Lionel Rouxel, responsable des Equipes de France jeunes, énumère, lui, les axes de progression du Niçois: « Aujourd’hui Amine est un joueur important en Espoirs. C’est un leader technique et doit désormais être un leader de vestiaire, c’est un des progrès qu’il doit réaliser. De par ses performances, son attitude et son comportement en Espoirs, j’espère pour lui qu’un jour la porte des A s’ouvrira mais il ne doit pas être dans l’impatience, il doit être dans la performance. »
De par son père Zaïr, originaire de la Petite Kabylie, Amine Gouiri est aussi éligible pour rejoindre la sélection algérienne garnie par ses coéquipiers Hicham Boudaoui, Youcef Atal et Andy Delort. D’autant plus que Djamel Belmadi, le sélectionneur des Fenecs, a longtemps été attentif sur ses performances malgré son discours de juin dernier: « Vous me parlez des joueurs qui veulent éventuellement changer de nationalité. Je n’ai rien contre eux, mais ce serait indécent pour moi de faire des calculs sur des joueurs qui ne sont pas algériens. Je n’ai même pas envie de perdre mon temps à réfléchir sur leur situation. »

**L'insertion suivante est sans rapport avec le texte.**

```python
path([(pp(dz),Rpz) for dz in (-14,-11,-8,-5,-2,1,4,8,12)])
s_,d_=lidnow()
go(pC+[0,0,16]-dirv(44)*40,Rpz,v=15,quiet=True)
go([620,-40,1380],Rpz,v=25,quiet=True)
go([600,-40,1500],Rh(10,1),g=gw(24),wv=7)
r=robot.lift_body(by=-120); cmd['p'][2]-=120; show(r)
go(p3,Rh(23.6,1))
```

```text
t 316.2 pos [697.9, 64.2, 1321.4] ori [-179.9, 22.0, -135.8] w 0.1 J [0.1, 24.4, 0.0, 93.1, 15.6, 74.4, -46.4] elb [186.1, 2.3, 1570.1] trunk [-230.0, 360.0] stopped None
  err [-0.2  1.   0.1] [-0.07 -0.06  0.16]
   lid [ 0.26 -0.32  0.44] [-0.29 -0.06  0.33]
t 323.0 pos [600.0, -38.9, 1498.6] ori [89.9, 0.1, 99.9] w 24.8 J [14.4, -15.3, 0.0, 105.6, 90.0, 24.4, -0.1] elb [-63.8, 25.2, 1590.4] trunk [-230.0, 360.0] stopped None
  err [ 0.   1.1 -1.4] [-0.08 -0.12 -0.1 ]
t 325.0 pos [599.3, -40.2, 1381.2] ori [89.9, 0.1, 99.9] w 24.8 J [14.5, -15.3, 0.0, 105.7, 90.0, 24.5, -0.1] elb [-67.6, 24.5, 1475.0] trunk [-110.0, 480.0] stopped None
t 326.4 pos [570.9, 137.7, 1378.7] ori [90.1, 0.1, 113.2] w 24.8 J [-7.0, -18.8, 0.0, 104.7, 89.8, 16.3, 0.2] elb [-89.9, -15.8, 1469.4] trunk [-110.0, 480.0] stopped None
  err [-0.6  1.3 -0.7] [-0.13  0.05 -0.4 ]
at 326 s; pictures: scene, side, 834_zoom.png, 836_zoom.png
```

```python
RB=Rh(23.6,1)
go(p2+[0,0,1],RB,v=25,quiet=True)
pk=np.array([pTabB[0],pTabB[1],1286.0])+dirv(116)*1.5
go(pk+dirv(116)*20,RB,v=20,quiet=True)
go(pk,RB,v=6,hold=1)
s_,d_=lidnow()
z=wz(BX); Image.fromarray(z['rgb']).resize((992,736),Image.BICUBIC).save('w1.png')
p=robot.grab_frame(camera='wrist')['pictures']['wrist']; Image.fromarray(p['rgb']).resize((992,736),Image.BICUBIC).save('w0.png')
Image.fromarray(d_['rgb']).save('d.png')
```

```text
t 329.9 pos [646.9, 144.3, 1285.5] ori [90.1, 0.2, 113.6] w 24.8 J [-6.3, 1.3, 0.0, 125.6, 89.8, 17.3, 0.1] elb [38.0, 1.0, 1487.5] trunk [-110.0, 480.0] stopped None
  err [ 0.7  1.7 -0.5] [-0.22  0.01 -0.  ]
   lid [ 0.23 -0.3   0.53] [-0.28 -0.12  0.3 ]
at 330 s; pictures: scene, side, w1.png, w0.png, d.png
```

Au père d’Amine Gouiri de répondre: « Concernant la sélection, je laisse le choix à Amine. Je suis là pour l’accompagner, on en parle, mais c’est lui qui fait ses choix de carrière. C’est lui qui joue au football, c’est lui qui transpire et c’est donc lui qui prendra sa décision. Il ne faut pas le perturber. » Ce dimanche, dans le 101e derby de la Côte d’Azur en Ligue 1, face à Monaco, Amine Gouiri aura une nouvelle fois l’occasion de briller. Privés de stade, les fans de l’OGC Nice suivront le match de leur nouveau chouchou derrière les écrans ou les postes de radio tout comme un homme, qui garde un œil sur le jeune attaquant, un certain Didier Deschamps.